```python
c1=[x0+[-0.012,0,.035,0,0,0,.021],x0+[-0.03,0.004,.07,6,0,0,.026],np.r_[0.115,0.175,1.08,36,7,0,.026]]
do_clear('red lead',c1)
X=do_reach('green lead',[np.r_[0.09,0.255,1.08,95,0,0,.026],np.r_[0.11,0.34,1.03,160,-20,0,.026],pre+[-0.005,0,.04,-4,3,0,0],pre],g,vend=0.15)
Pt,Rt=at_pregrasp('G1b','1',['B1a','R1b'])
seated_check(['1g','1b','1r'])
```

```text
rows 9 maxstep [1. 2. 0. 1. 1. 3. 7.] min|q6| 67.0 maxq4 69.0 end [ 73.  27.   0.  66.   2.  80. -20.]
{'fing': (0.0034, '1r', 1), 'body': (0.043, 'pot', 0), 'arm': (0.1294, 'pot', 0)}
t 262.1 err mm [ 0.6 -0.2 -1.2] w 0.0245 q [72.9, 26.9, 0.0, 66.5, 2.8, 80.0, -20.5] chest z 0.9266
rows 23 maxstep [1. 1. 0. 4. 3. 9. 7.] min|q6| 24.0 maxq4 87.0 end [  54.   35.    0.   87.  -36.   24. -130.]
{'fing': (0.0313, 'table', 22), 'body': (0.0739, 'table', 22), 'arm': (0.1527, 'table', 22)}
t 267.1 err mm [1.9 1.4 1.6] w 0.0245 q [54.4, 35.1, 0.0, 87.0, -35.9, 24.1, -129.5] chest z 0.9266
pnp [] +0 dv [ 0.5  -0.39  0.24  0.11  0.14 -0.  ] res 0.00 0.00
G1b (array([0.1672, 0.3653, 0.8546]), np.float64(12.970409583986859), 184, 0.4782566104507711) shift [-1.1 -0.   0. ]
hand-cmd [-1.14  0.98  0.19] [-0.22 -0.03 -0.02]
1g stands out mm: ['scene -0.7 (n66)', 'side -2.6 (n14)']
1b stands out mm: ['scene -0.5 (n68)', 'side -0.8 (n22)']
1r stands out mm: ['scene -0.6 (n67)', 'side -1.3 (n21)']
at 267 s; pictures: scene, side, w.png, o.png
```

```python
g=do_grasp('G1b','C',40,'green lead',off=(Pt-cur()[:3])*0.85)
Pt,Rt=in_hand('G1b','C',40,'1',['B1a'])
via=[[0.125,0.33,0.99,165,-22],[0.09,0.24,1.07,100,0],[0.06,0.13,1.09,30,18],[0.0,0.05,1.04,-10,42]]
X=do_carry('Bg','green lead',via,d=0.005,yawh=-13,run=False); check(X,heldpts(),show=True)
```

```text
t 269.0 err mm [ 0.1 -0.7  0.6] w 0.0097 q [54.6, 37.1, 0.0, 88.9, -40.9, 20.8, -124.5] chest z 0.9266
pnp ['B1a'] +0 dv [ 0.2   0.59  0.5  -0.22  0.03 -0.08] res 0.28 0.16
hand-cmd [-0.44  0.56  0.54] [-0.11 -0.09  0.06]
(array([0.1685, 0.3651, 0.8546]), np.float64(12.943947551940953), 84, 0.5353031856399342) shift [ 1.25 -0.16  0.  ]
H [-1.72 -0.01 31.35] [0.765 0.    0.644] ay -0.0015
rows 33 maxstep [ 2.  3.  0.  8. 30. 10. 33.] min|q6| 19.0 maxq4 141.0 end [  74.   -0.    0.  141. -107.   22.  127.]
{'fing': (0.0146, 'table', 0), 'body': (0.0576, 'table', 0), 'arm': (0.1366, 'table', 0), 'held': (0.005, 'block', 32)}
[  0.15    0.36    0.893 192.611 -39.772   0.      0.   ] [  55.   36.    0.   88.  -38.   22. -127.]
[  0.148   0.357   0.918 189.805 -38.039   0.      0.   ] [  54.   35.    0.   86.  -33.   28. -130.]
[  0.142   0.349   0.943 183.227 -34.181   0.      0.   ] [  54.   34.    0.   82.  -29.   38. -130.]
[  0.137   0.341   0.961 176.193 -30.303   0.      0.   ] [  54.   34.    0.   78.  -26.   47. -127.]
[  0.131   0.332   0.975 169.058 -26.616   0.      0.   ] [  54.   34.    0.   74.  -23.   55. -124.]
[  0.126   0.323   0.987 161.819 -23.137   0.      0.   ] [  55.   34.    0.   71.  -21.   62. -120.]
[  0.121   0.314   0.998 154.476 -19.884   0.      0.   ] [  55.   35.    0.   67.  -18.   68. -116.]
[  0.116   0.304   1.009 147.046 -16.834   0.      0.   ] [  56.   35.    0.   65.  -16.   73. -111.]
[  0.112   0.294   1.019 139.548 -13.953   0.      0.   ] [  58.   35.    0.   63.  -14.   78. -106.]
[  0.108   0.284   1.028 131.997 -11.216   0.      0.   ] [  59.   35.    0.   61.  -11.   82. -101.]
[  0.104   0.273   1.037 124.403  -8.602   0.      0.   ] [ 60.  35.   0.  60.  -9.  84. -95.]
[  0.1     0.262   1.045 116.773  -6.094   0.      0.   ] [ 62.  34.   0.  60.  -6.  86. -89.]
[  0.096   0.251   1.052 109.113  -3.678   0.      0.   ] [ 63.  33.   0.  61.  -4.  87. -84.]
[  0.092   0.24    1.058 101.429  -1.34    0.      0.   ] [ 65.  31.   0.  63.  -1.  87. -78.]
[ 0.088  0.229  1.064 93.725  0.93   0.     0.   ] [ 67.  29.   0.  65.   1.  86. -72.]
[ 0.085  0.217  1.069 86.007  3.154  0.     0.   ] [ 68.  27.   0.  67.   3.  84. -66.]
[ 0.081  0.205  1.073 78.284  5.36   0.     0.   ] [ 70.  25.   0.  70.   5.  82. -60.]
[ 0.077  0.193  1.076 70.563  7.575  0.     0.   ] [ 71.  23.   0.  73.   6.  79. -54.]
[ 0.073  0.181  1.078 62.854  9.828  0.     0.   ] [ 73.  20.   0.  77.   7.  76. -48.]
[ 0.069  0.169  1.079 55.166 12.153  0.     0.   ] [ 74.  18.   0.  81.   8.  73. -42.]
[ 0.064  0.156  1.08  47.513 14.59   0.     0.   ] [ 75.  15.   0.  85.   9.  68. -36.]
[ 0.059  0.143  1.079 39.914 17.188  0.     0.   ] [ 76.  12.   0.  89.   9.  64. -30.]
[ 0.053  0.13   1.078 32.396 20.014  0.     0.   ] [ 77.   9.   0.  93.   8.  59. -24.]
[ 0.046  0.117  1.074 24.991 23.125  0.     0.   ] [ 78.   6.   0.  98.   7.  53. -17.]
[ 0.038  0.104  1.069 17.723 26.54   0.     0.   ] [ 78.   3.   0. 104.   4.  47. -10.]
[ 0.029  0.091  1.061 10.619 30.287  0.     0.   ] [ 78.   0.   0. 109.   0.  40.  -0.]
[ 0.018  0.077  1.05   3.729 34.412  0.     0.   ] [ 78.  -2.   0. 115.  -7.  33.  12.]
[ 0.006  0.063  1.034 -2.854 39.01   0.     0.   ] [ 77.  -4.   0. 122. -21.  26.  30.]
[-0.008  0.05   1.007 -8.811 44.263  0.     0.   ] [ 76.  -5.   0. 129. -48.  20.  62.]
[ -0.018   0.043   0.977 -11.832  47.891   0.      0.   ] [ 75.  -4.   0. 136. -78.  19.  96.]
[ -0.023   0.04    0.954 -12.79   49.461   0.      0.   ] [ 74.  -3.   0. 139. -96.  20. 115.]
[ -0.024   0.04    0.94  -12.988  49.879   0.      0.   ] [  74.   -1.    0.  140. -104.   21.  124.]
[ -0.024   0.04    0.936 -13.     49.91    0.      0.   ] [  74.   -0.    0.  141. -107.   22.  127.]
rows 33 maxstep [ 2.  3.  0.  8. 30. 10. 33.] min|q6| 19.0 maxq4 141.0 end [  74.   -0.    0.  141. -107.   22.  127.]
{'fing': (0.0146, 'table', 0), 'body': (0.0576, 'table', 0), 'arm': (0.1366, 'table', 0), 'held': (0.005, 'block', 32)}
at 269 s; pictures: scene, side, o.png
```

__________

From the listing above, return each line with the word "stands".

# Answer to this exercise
1g stands out mm: ['scene -0.7 (n66)', 'side -2.6 (n14)']
1b stands out mm: ['scene -0.5 (n68)', 'side -0.8 (n22)']
1r stands out mm: ['scene -0.6 (n67)', 'side -1.3 (n21)']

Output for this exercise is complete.